In 1999, the California Attorneys for Criminal Justice held a ballot for "Lawyer of the Century." Tigar came out third in the balloting, behind Clarence Darrow and Thurgood Marshall. In 2003, the Texas Civil Rights Project named its new building in Austin, Texas (purchased with a gift from attorney Wayne Reaud) the "Michael Tigar Human Rights Center."

In retirement, Tigar continues to work in the field of human rights. He was an expert witness for the defense in the Julian Assange case in London in 2020. He is professor of the practice of law emeritus at Duke Law School, and research professor emeritus at the American University, Washington College of Law. In 2016, Tigar donated his papers to the University of Texas Law School Library, which held a symposium to launch the collection in 2018.

==Notable cases and clients==
- Fernando Chavez, Cesar Chavez's son, who refused induction into the military based on his pacifist beliefs.
- Lynne Stewart, who was charged with conspiracy and providing material support to terrorists
- Rosalio Muñoz, Chicano rights activist and leader of the 1970 Chicano Moratorium
- Terry Nichols, of the Oklahoma City bombing
- Angela Davis, activist charged with murder, kidnapping, and conspiracy for her alleged involvement in the death of Judge Harold Haley
- Francisco E. ("Kiko") Martinez, Chicanx attorney and activist from Colorado
- John Demjanjuk, a Ukrainian-born immigrant accused of having been "Ivan the Terrible," a notorious Nazi concentration camp guard, whose conviction by courts in Israel was overturned but was stripped of U.S. citizenship on other grounds. He was retried by the U.S. Justice department and was convicted. Tigar represented Demjanjuk at the trial and appeal. Demjanjuk was deported to Germany where he died in prison.
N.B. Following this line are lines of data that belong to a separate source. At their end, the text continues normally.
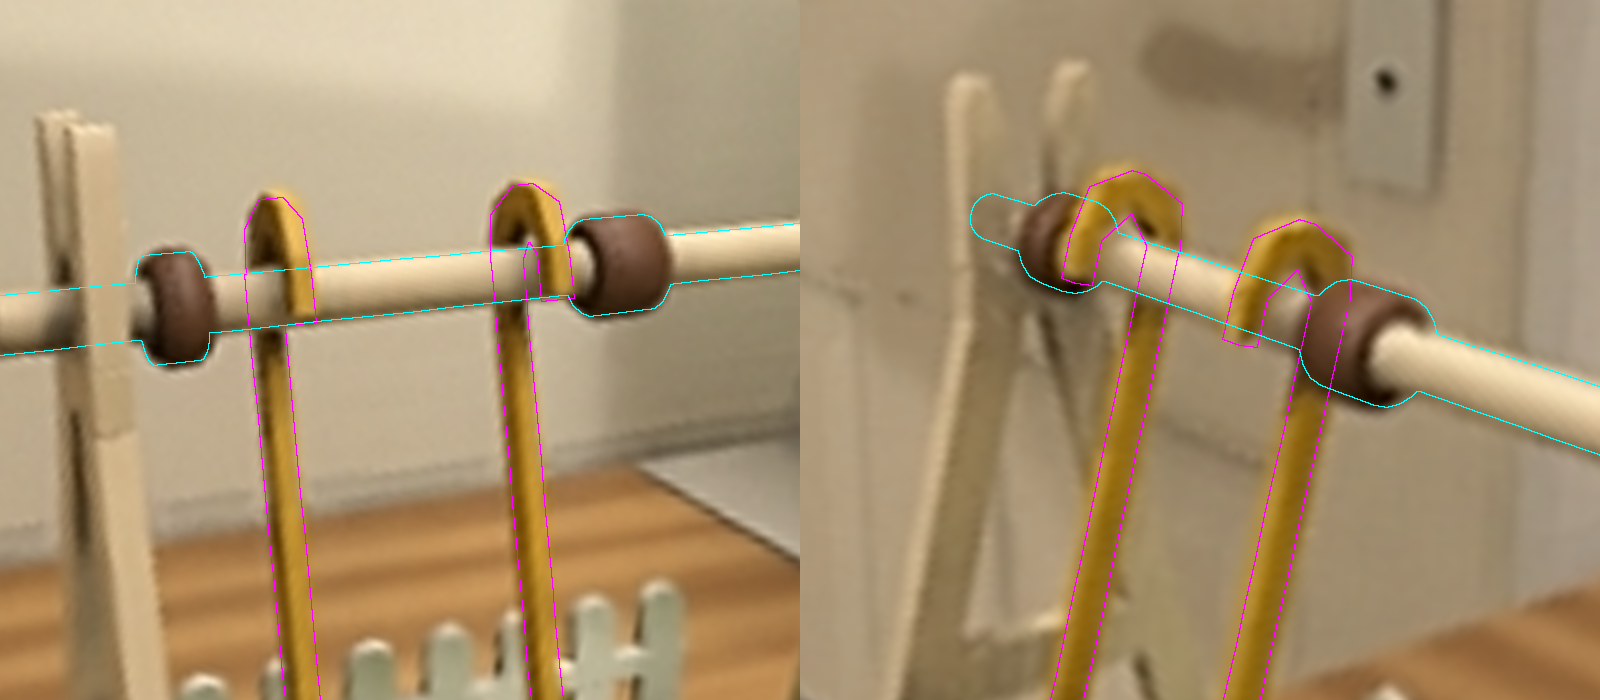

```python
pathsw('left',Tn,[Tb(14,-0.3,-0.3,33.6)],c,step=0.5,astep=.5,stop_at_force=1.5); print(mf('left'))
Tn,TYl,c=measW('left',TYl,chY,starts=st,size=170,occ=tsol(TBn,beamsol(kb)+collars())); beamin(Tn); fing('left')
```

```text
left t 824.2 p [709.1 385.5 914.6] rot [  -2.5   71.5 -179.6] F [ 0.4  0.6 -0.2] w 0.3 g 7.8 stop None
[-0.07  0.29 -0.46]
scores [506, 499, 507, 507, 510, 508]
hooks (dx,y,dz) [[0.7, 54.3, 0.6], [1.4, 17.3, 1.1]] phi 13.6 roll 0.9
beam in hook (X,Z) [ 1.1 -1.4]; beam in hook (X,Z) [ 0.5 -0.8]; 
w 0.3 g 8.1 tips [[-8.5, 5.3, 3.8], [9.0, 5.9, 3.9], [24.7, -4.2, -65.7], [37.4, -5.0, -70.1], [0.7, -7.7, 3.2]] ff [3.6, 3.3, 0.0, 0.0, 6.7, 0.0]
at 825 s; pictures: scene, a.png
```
- Scott McClellan, former press secretary to President George W. Bush, who testified before Congress regarding the role of the Bush Administration in the leak regarding the identity of former CIA agent Valerie Plame.
Tigar has argued seven cases before the United States Supreme Court, and over 100 federal appellate cases. He has appeared as a trial lawyer in all parts of the United States. In addition to activist clients, he has represented Sen. Kay Bailey Hutchison, Rep. Ronald Dellums, Rep. John M. Murphy (during the Abscam scandal), former Gov. John Connally, Fantasy Films and Mobil Oil.

==Personal life==
Tigar has been married four times. His wife since 1996 is journalist-turned-attorney Jane Blanksteen Tigar. He has three children by previous marriages: United States Federal Judge Jon S. Tigar, addiction medicine specialist Katherine McQueen, M.D., and business advisor Elizabeth Torrey Tigar. He has four grandchildren.

==Books==
- A Practice Manual of Selective Service Law (1968)
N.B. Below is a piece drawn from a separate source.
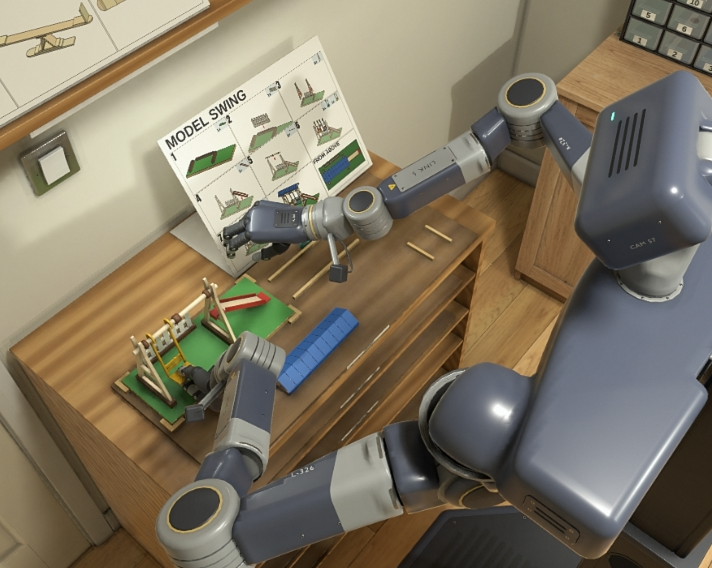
- Law Against the People (1971) (co-author)
- Law and the Rise of Capitalism (1978) (co-author) review
- The ministry of culture: Connections among art, money and politics (1980) (contributor)
- Federal Appeals: Jurisdiction and Practice (1993), with Jane Blanksteen Tigar
- Persuasion: the Litigator's Art (1999, 2003)
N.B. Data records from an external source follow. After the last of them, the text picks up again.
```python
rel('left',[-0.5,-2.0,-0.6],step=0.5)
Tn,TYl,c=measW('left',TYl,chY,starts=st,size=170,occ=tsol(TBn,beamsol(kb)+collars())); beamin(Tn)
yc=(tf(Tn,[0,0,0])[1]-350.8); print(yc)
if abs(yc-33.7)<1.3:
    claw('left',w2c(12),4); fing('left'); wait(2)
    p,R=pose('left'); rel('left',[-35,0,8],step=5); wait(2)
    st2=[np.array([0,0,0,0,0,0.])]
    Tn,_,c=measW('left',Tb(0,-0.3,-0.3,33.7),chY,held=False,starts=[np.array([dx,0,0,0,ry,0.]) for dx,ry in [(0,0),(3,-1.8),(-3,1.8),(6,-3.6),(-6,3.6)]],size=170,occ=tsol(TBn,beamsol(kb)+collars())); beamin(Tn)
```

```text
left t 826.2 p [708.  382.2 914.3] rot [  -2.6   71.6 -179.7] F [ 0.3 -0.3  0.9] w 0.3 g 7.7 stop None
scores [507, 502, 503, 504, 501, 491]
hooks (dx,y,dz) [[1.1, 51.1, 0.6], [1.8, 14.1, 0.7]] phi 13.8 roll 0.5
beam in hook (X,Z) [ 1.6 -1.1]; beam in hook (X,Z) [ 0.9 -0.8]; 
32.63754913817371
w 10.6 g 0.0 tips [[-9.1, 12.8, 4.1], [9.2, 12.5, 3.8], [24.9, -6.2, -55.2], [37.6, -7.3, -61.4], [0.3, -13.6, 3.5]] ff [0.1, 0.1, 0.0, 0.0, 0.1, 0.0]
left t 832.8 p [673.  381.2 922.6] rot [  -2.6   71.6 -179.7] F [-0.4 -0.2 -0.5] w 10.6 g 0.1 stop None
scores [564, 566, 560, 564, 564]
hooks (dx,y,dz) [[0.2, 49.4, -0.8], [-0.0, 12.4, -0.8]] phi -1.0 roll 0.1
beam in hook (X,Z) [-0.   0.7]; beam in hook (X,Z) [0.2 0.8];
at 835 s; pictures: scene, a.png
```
- Fighting Injustice (2002)
- Examining Witnesses (2d ed., 2003). ISBN 1-59031-256-2
- Thinking about Terrorism: The Threat to Civil Liberties in Times of National Emergency (2007)
- Trial Stories (2008) (with Davis, ed.)
- Nine Principles of Litigation and Life (2009)
- Mythologies of State and Monopoly Power (2018) ISBN 978-1-58367-743-8
- Sensing Injustice (2021), a memoir, revising and updating 2002's Fighting Injustice.